In order to guide treatment efforts, grading the extent of the ocular injury is done via either the Roper-Hall classification and/or the Dua et al. classification systems. The Roper-Hall classification system is based on the extent of corneal injury and limbal conjunctival ischemia. It does not consider direct conjunctival injury. The Dua et al. classification system factors in conjunctival injury (percentage of injury) and limbal injury (graded by surface-area “clock hours”). The Dua et al. classification system does not, however, factor in corneal injury. A significant drawback to both classification systems is that neither system takes into consideration the depth of chemical injury, which is of particular significance when considering the pathological etiology for patients’ presentations of COP (Bizrah et al., 2019). Furthermore, while both classification systems have been trialed independently and comparatively to prognosticate recovery and lead treatment efforts, there has not been an assessment of utilizing these classification systems for the evaluation and management of COP.

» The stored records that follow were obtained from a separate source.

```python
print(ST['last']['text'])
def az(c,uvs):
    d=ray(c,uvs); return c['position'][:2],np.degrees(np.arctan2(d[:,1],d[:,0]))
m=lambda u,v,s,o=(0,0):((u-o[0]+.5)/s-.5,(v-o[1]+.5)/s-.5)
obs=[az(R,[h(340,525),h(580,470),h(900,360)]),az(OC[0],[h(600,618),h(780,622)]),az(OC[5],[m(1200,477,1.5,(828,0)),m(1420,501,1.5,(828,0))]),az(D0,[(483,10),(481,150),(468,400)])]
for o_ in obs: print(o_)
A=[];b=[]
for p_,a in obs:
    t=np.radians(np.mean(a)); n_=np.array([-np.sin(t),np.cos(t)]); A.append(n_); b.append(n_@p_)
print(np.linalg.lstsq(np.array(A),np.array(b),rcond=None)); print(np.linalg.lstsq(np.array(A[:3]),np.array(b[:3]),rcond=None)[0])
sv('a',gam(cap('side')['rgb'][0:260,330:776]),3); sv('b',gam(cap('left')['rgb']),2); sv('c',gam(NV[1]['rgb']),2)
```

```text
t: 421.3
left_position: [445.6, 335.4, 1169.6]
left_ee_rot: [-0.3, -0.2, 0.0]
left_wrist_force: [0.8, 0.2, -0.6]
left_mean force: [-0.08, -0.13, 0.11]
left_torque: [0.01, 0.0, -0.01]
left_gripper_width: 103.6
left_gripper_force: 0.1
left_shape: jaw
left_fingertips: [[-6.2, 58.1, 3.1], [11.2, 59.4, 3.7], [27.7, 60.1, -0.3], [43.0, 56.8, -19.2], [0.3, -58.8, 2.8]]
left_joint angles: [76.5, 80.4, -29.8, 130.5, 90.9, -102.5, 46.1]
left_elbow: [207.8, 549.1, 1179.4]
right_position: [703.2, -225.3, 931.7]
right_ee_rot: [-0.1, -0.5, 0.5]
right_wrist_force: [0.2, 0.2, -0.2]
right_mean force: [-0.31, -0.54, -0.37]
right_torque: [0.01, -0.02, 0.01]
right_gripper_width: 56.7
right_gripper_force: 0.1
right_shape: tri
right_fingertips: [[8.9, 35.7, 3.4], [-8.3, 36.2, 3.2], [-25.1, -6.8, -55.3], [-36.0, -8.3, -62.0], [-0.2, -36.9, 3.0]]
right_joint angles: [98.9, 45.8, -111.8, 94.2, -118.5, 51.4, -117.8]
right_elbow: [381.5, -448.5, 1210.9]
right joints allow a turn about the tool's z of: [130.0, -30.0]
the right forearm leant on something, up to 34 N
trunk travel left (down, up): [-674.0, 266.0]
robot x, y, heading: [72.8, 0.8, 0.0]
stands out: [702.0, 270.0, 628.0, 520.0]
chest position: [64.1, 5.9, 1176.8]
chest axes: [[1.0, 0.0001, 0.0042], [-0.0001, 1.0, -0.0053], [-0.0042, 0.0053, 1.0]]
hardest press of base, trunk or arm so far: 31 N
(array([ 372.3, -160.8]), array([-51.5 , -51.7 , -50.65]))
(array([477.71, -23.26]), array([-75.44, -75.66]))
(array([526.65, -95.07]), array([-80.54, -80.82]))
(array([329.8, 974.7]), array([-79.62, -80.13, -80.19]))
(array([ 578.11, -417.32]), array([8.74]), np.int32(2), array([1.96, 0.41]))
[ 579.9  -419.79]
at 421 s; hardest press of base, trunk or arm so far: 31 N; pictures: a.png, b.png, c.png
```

Common toxic chemical ocular injuries
Numerous toxic chemicals in existence can cause ocular damage upon direct exposure to the ocular surface. However, similar pathological reactions are seen within certain groups of chemicals. There are largely 3 different groups of toxic chemicals that induce specific reactions: acids, bases, and “other” chemicals. It is unknown currently whether a certain group of chemicals induces COP with a higher incidence than another group of toxic chemicals.
Alkali agent injuries
Base, or alkali, chemicals account for more significant ocular injuries (80%) than acidic chemicals. Alkali injuries are particularly significant if the pH of the chemical irritant is > 11.5 (Dua et al., 2020). Alkali chemicals are more prone to causing significant ocular injuries due to their ability to penetrate deeper into the eye than acidic or other chemicals. Alkali chemicals can react with cellular membranes causing saponification and lysis of membranes (via hydroxyl ion release and conversion of cell membrane lipids to salts). This will subsequently cause destruction of the ocular epithelial layer and allowance for penetration directly into the anterior chamber of the eye. Further allowance of penetration into the anterior chamber is mediated by the basic chemical’s ability to hydrolyze the ocular surface interfibrillar glycosaminoglycans and disrupt the intact extracellular matrix. If enough of the corneal surface is damaged, alkali toxins have been known to induce a temporary paradoxical anesthesia of the eye due to significant nerve destruction. Lime-plaster is the most common cause of alkali chemical ocular injury. The toxin within lime is Ca(OH)2, a chemical compound commonly used in plastering or cementing. The calcium component produces a soap upon saponification within the epithelium, which hinders further penetration into the eye. Ammonia (NH3) is a compound used mostly in manufacturing, in fertilizer, and in the chemical industry. It has the fastest rate of penetration through the ocular surface. Another compound with a fast penetration rate is lye (NaOH), which is a common chemical component in drain cleaning products. Other alkali chemicals commonly encountered include potash (KOH), used in the chemical industry, or Mg(OH)2, which is found in some fireworks (Morgan, 1987; Lusk, 1999; Dua et al., 2020).
Acidic agent injuries
Although very capable of causing catastrophic ocular pathology and subsequent chronic pain, acidic chemicals are generally less damaging when contacting the human eye than alkali chemicals. While most alkali chemicals are capable of deep penetration past the anterior chamber of the eye, acidic chemicals are generally stabilized before penetrating the anterior chamber. Acidic compounds primarily cause denaturation and coagulation of the corneal epithelium. Certain acids, such as Hydrofluoric acid (HF), can penetrate deeper into the anterior chamber of the eye. HF is used for rust removal, brick cleaning, pottery glazing, as a lab reagent, and is sometimes used in the semiconductor industry. Yet, the most common ocular injury from acidic chemicals is due to sulfuric acid (H2SO4). Sulfuric acid is primarily found in car batteries, fertilizer, or used in the metal industry. Other acidic chemicals that commonly cause ocular injuries include HCl (used in the steel industry or chemical manufacturing) or nitric acid (used in chemical manufacturing) (Morgan, 1987; Lusk, 1999; Dua et al., 2020).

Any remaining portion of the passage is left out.